GayandRight

My name is Fred and I am a gay conservative living in Ottawa. This blog supports limited government, the right of the State of Israel to live in peace and security, and tries to expose the threat to us all from cultural relativism, post-modernism, and radical Islam. I am also the founder of the Free Thinking Film Society in Ottawa (www.freethinkingfilms.com)

Monday, May 04, 2009

The incredible bias against oil and gas.....

We're ignoring some incredible opportunities right here at home...
Considering the brutal recession, you'd expect the Obama administration to be obsessed with creating jobs. And so it is, say the president and his supporters. The trouble is that there's one glaring exception to their claims: the oil and natural gas industries. The administration is biased against them -- a bias that makes no sense on either economic or energy grounds. Almost everyone loves to hate the world's Exxons, but promoting domestic drilling is simply common sense.

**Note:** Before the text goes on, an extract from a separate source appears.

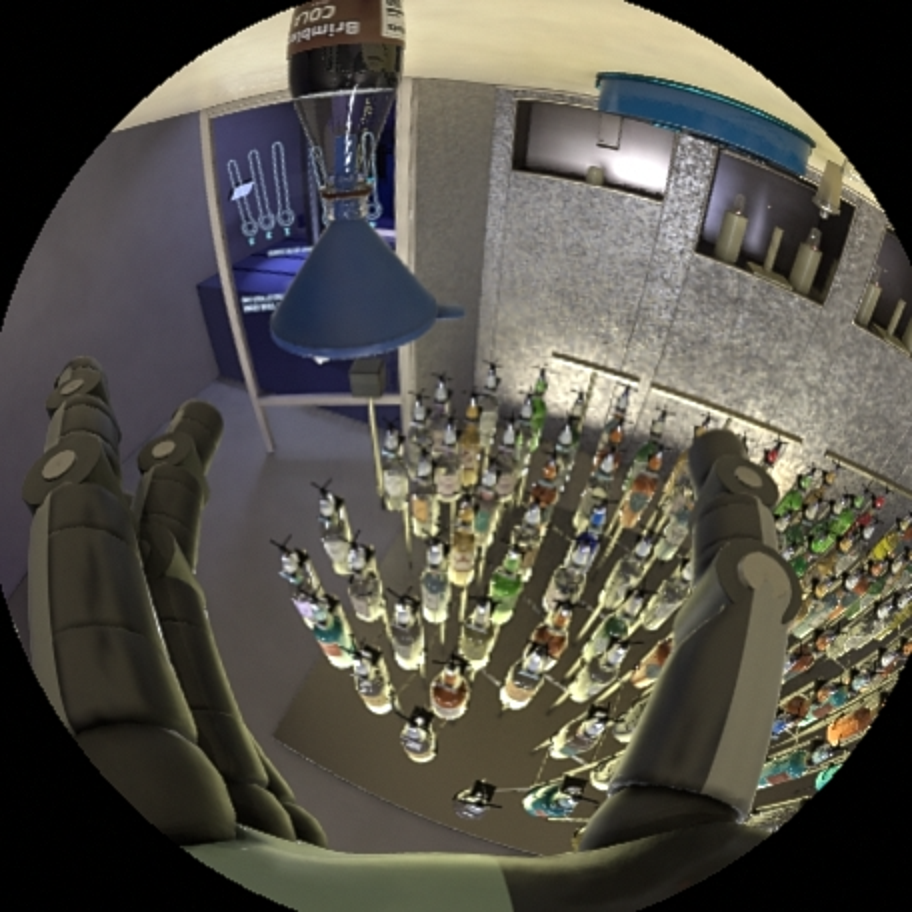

Contrary to popular wisdom, the United States still has huge oil and natural gas resources. The outer continental shelf (OCS), including parts that have been off-limits to drilling since the early 1980s, may contain much natural gas and 86 billion barrels of oil, about four times today's "proven" U.S. reserves. The U.S. Geological Survey recently estimated that the Bakken Formation in North Dakota and Montana may hold 3.65 billion barrels, more than 20 times a 1995 estimate. And there's upward of 2 trillion barrels of oil shale, concentrated in Colorado. If only 800 billion barrels were recoverable, that's triple Saudi Arabia's proven reserves.

None of these sources, of course, will quickly provide oil or natural gas. Projects can take 10 to 15 years. The OCS estimates are just that. Oil and gas must still be located -- a costly and chancy process. Extracting oil from shale (in effect, a rock) requires heating the shale and poses major environmental problems. Its economic viability remains uncertain. But any added oil could ultimately diminish dependence on imports, now almost 60 percent of U.S. consumption, while exploration and development would immediately boost high-wage jobs (geologists, petroleum engineers, roustabouts).

Though straightforward, this logic mostly eludes the Obama administration, which is fixated on "green jobs" and wind and solar energy. Championing "clean" fuels has become a political set piece. On Earth Day (April 22), the president visited an Iowa factory that builds towers for wind turbines. "We can remain the world's leading importer of oil, or we can become the world's leading exporter of clean energy," he said.

The president is lauded as a great educator; in this case, he provided much miseducation. He implied that there's a choice between promoting renewables and relying on oil. Actually, the two are mostly disconnected. Wind and solar mainly produce electricity. Most of our oil goes for transportation (cars, trucks, planes); almost none -- about 1.5 percent -- generates electricity. Expanding wind and solar won't displace much oil; someday, electric cars may change this.